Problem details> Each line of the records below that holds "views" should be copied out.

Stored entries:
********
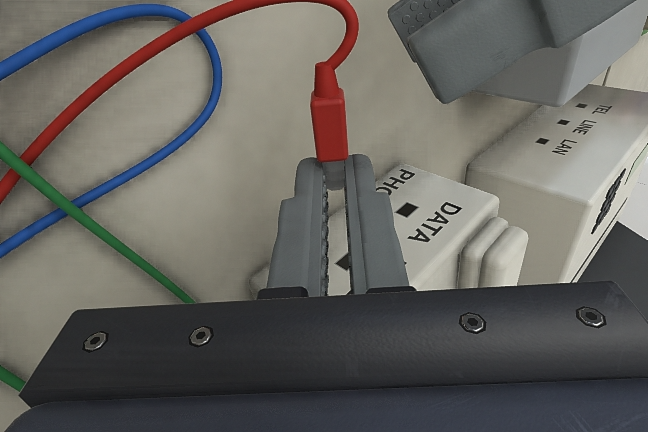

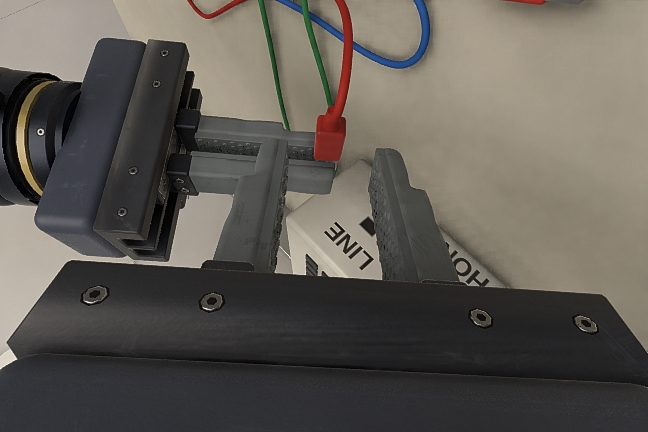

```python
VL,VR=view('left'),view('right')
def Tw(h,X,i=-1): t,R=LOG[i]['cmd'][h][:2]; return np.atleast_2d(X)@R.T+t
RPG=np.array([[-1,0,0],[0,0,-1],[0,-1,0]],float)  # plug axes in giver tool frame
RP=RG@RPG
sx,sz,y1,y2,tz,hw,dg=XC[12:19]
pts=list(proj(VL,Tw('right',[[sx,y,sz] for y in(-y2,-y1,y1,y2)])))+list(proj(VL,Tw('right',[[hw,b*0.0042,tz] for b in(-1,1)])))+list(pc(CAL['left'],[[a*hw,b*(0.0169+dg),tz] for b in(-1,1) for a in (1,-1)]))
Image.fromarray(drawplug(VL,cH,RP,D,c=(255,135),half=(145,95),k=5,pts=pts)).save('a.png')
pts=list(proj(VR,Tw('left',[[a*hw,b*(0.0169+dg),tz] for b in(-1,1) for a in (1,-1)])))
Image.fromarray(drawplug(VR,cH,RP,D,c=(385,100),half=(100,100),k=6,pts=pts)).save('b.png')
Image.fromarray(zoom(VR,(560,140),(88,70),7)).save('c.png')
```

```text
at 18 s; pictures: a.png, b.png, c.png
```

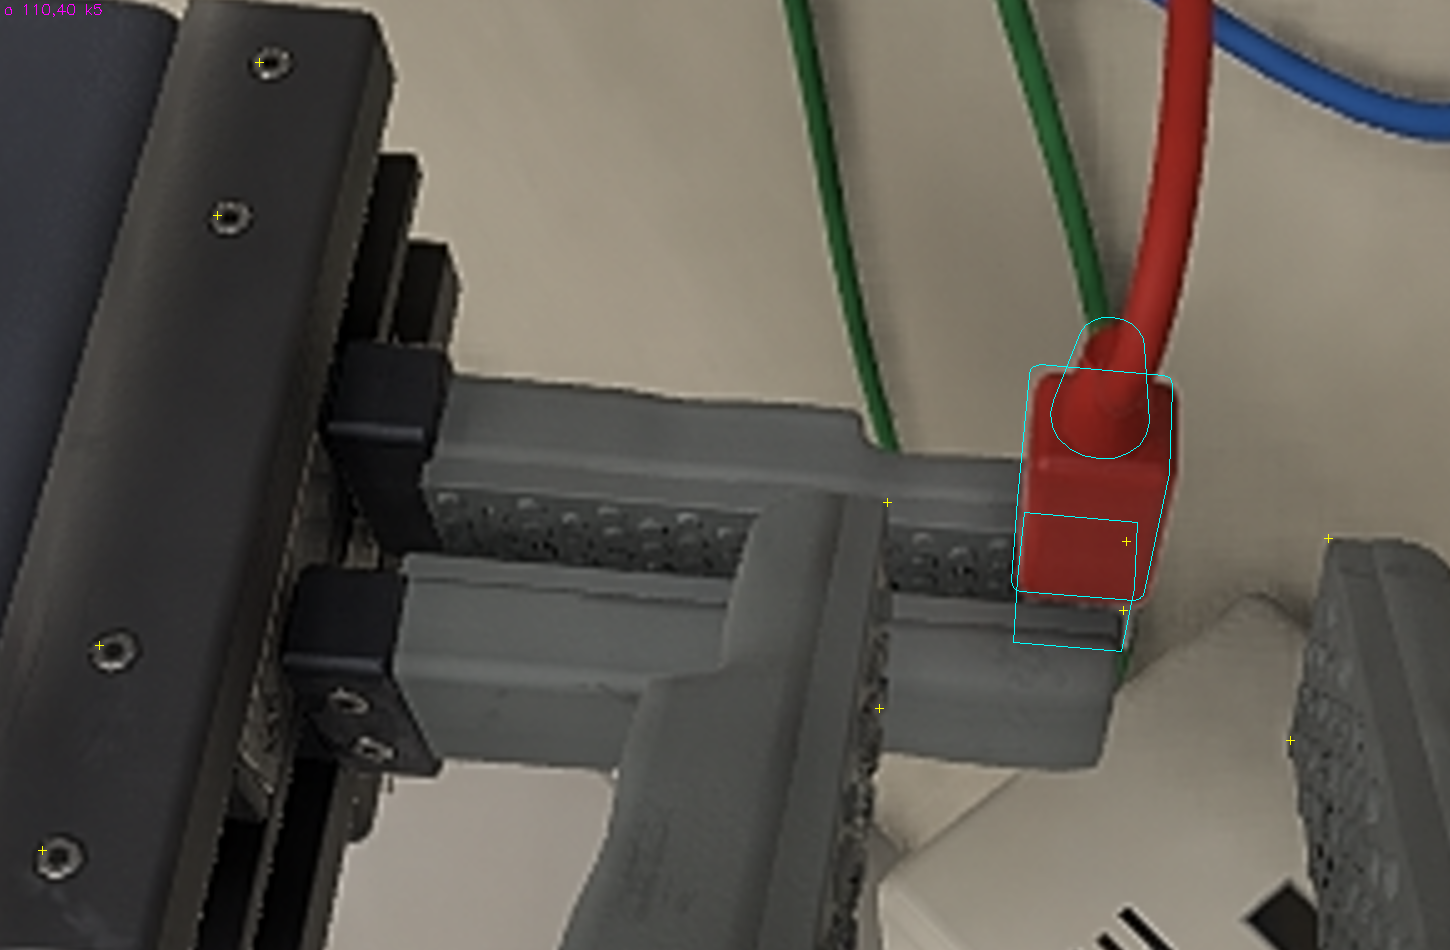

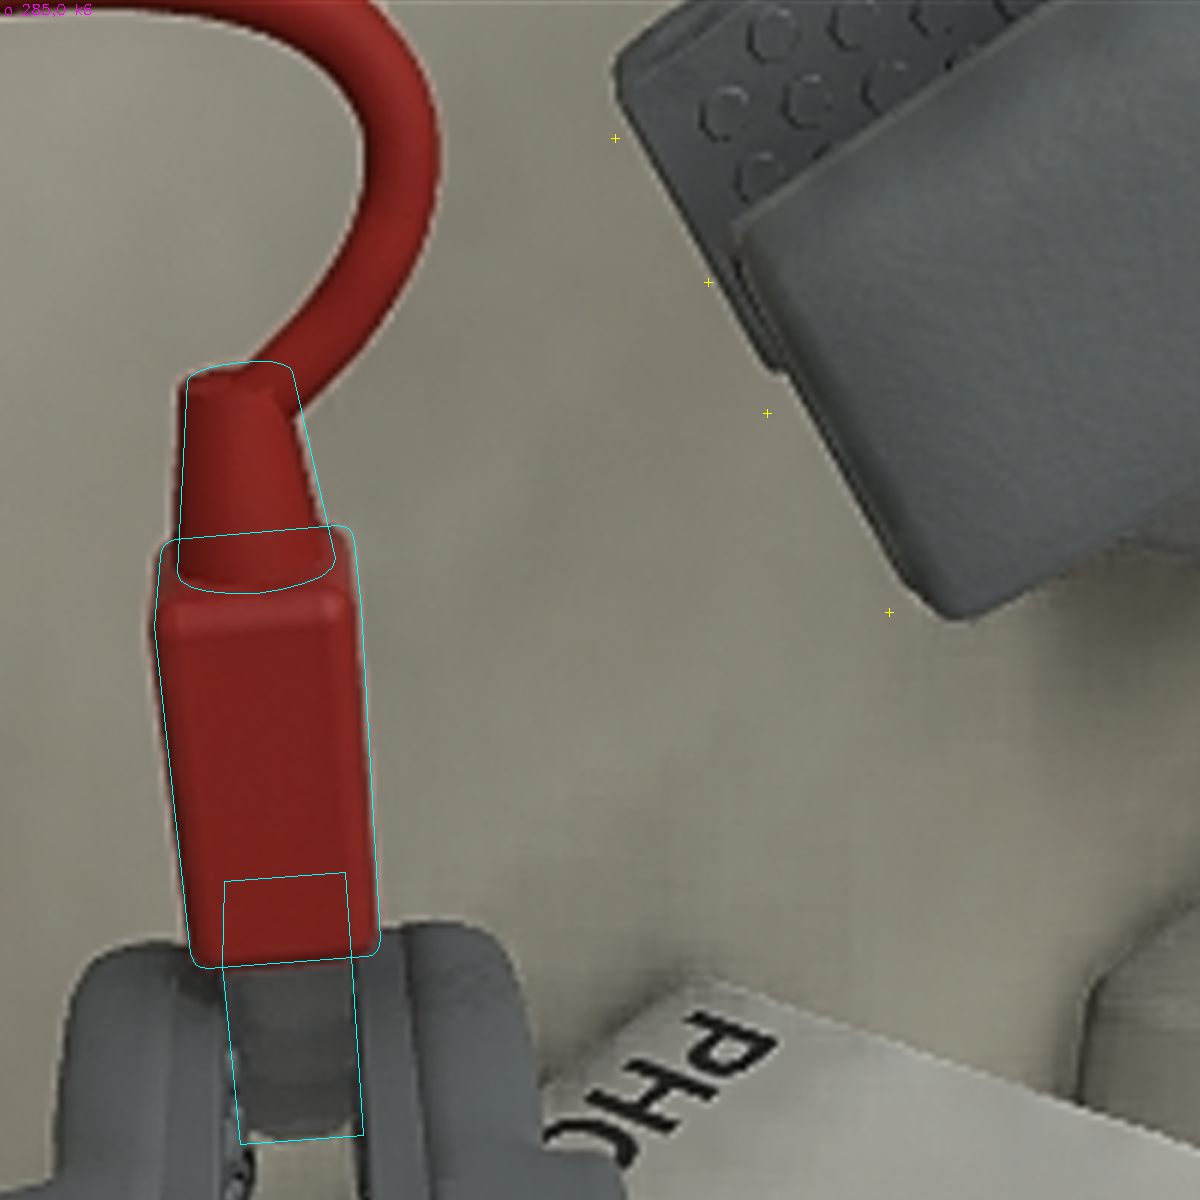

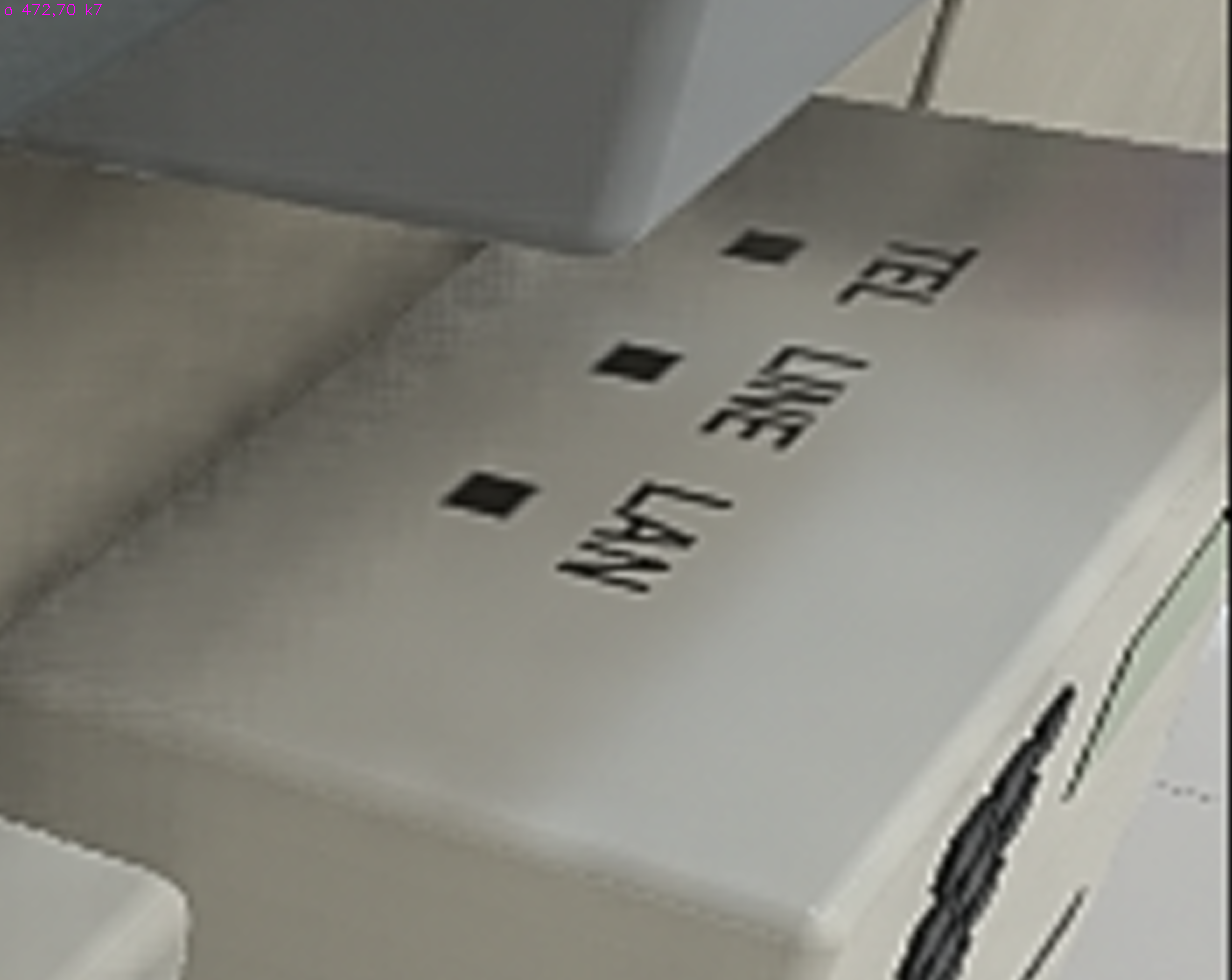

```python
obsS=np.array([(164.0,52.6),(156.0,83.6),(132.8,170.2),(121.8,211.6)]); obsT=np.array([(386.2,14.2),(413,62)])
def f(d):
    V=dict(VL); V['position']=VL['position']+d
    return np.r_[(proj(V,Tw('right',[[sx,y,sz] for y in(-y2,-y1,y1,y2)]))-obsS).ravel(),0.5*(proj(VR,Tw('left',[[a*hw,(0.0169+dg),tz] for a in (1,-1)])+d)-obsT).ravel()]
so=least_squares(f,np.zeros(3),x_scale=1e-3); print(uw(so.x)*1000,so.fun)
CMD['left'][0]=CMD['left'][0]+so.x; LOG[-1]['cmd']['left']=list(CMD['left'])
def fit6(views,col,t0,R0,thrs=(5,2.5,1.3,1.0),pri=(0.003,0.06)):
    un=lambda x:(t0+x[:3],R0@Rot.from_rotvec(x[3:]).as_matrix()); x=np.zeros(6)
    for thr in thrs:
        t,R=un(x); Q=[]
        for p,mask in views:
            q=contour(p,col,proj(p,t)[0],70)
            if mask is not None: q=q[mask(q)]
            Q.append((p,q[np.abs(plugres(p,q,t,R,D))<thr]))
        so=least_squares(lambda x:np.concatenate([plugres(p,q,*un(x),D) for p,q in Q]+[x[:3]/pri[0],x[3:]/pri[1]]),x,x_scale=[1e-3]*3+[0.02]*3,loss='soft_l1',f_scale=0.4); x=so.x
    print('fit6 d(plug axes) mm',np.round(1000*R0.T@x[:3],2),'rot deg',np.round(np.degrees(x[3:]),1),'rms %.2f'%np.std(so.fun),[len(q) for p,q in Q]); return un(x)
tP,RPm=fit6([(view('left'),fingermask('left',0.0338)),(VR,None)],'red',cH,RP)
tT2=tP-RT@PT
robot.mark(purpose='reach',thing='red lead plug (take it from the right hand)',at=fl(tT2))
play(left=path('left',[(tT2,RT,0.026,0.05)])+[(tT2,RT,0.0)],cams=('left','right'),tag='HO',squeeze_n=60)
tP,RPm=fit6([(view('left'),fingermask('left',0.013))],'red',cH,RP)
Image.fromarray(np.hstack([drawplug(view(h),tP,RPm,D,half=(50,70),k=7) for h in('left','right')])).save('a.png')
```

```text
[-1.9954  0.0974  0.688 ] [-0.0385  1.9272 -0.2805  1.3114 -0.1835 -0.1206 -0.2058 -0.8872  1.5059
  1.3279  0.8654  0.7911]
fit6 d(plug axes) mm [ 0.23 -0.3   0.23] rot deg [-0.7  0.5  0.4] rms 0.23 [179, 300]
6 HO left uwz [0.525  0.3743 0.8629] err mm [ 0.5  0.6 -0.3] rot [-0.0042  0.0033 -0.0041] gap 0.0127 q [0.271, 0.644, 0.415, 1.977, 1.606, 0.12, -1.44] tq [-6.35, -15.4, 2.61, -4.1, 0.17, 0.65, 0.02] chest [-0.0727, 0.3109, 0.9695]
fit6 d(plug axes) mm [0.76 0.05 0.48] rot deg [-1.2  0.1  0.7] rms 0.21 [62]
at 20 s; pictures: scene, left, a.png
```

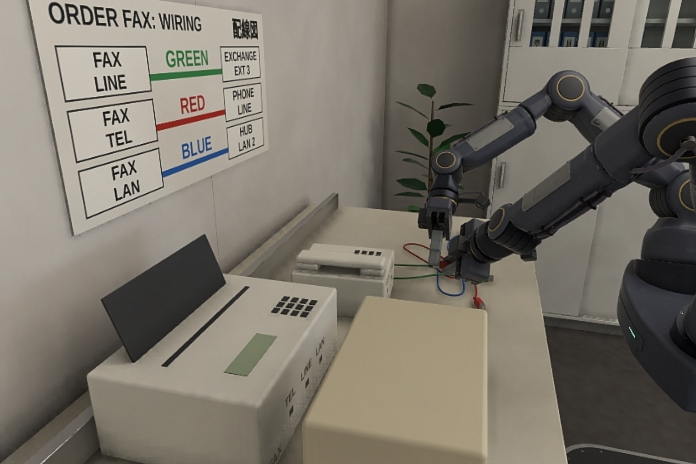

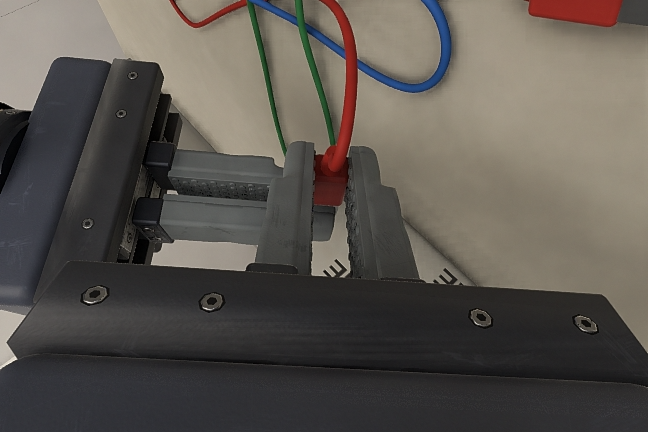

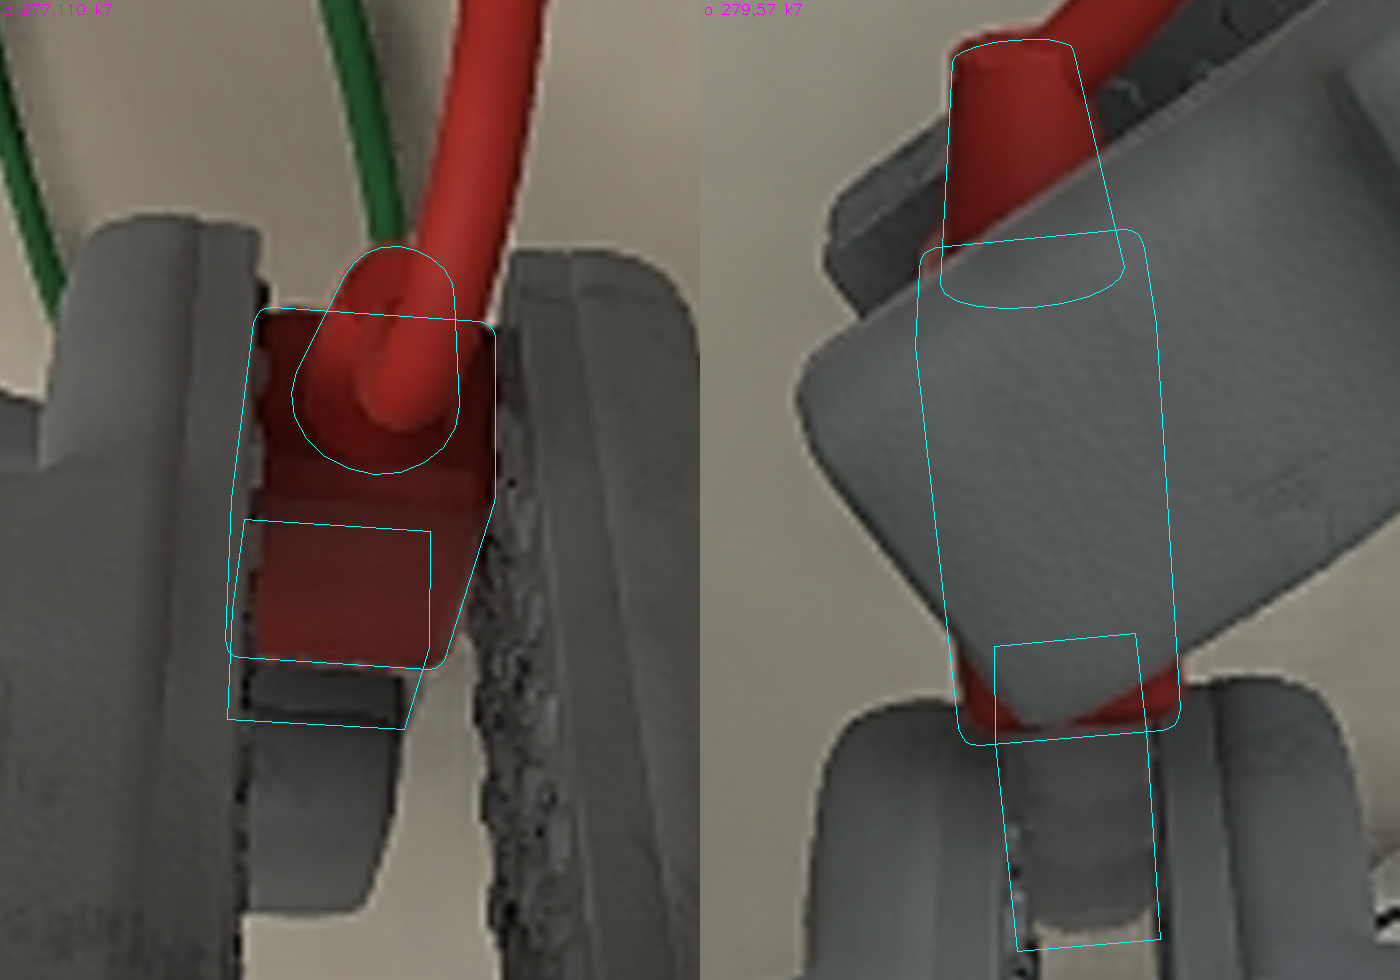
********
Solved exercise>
def fit6(views,col,t0,R0,thrs=(5,2.5,1.3,1.0),pri=(0.003,0.06)):
        for p,mask in views:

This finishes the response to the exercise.